By Karen Landles
Our economic trends since Brexit have been better than expected. Consumers are spending, seemingly fed up of austerity. So why then is the market holding back, showing such uncertainty? Since Brexit we have seen a falling pound, a resilient pound, a Pound fighting back. From the time results started to come through on the night of the referendum sterling has come under pressure, falling 10% in the immediate aftermath. The markets who bet on the economy are betting against. Economic theory tells us that a lower rate of exchange will aid exports, and thus our manufacturing, but this is not the whole picture. Our fluctuating Pound is not part of a carefully thought out economic strategy; the weakened state of the Pound is an indication of just how anxious investors are about the future of our economy.
If we have a weaker pound, we are told, then exporting becomes easier as our relative prices overseas comes down, but that doesn’t chime with reality on the ground. According to the CBI, assessing the market in October 2016, the majority of exporting manufacturing firms said that “the fall in the Pound since June had a negative impact on their business”. In a supplementary question, 47% of manufacturing firms cited sterling’s depreciation as having a negative impact, against 32% citing a positive impact.
What we are seeing is that it costs us more to buy raw material.
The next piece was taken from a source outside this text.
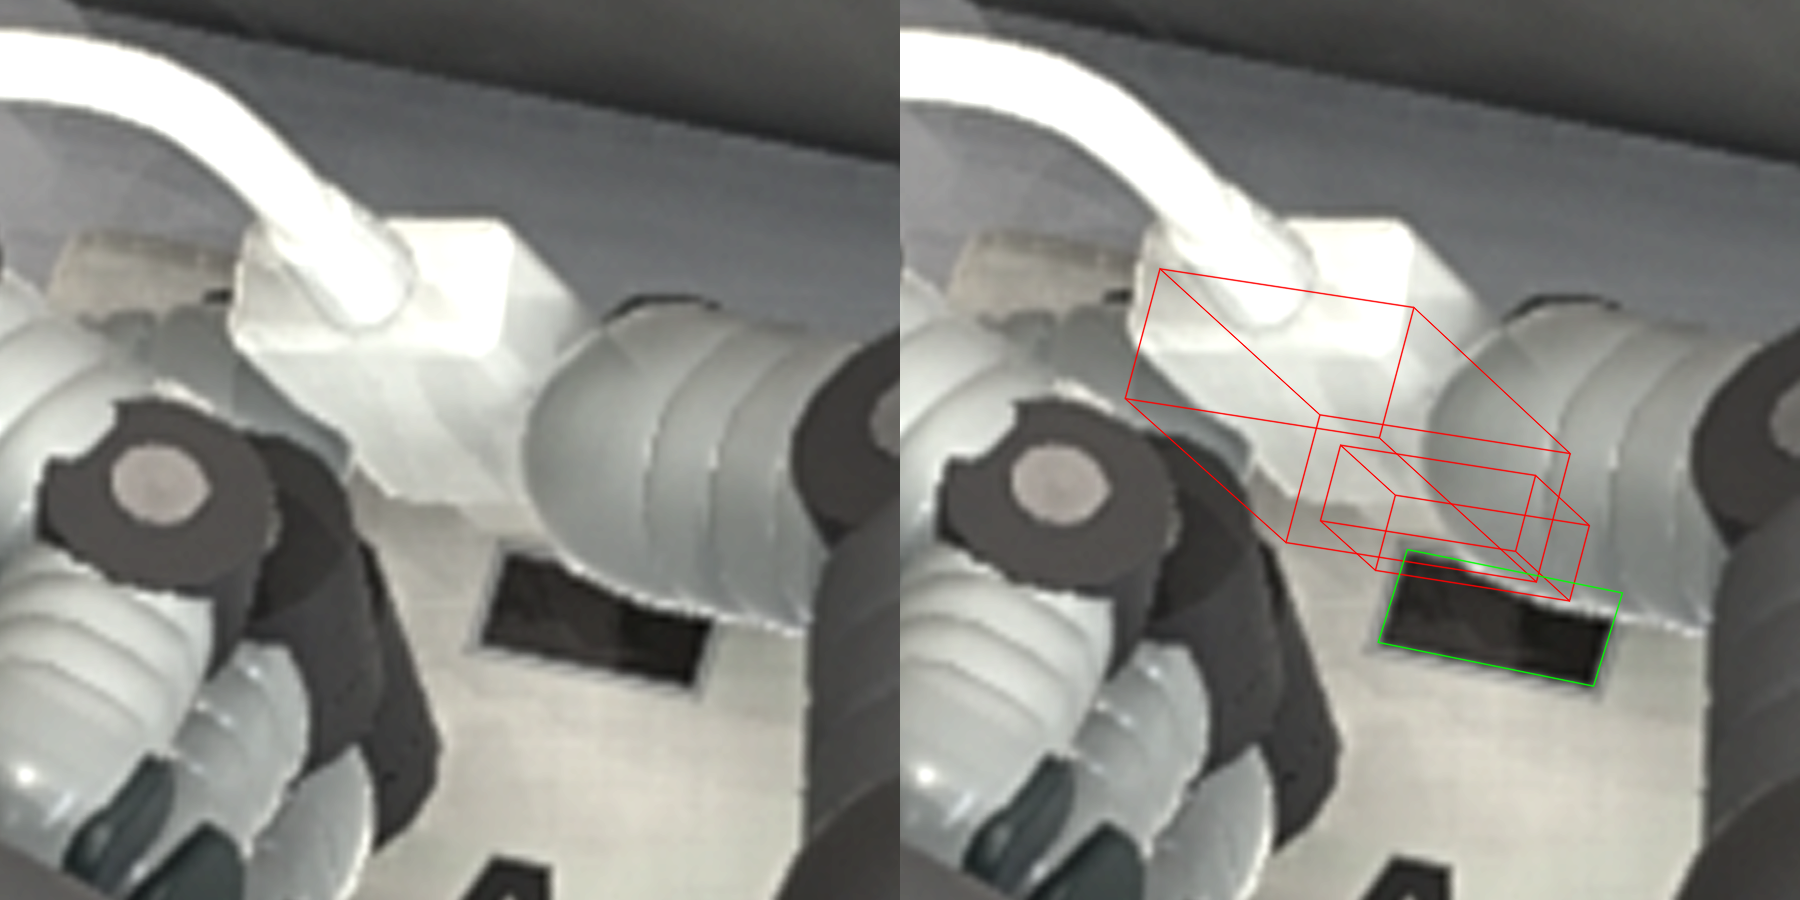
I was talking just this week with a business structuring expert who told me of a small manufacturer of high quality chocolate who has seen the cost of raw materials rocket by 15%. That is a hefty increase to hope to make back selling abroad and it also hits the domestic market hard. And it isn’t just a threat to SMEs, Rain Newton-Smith, CBI Chief Economist, said:
“Manufacturers are optimistic about export prospects and export orders are growing, following the fall in Sterling. However, the weaker Pound is also feeding through to costs, which are rising briskly and may well spill over into higher consumer prices in the months ahead”.
A weaker Pound, an indication of a weakened economy, is a threat to our exports and our domestic market – I can barely bring myself to address the higher costs of prosecco.
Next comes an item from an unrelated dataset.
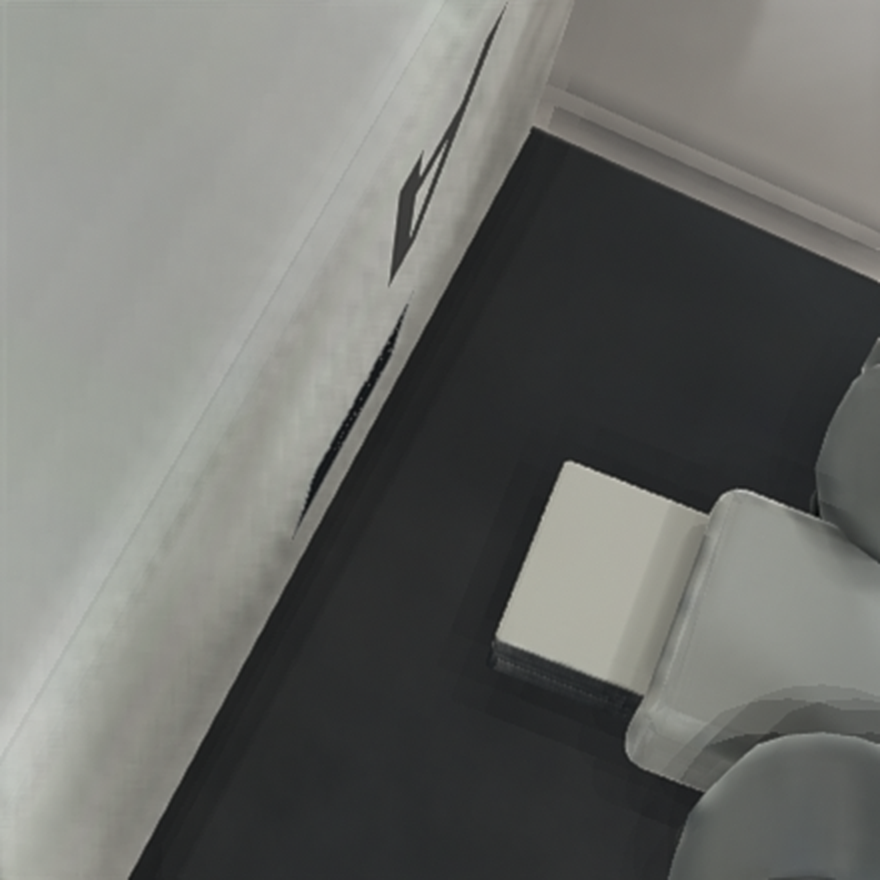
I am leaving aside the question of exactly who we expect to be exporting to in the near future with the complications of additional tariffs, since it isn’t part of this debate, but it is worth mentioning since it is the fear of Brexit that is at the heart of the current problem. I don’t see Nissan confident about its future here, or the future of the 7,000 employees in Sunderland, despite the falling pound. The weak Pound is a symptom of the deeper problem as well as causing problems of its own.
These rising costs of course are not just for manufacturers. The CBI economist talked about increases spilling over, a fear echoed by Mark Carney who this month warned that living costs are expected to rise and consumption costs outpace earnings growth.
Brexit has been an act of self-harm; a weakened Pound feels a bit like medieval bloodletting with an already fragile patient rather than a thought through strategy for healing our economy.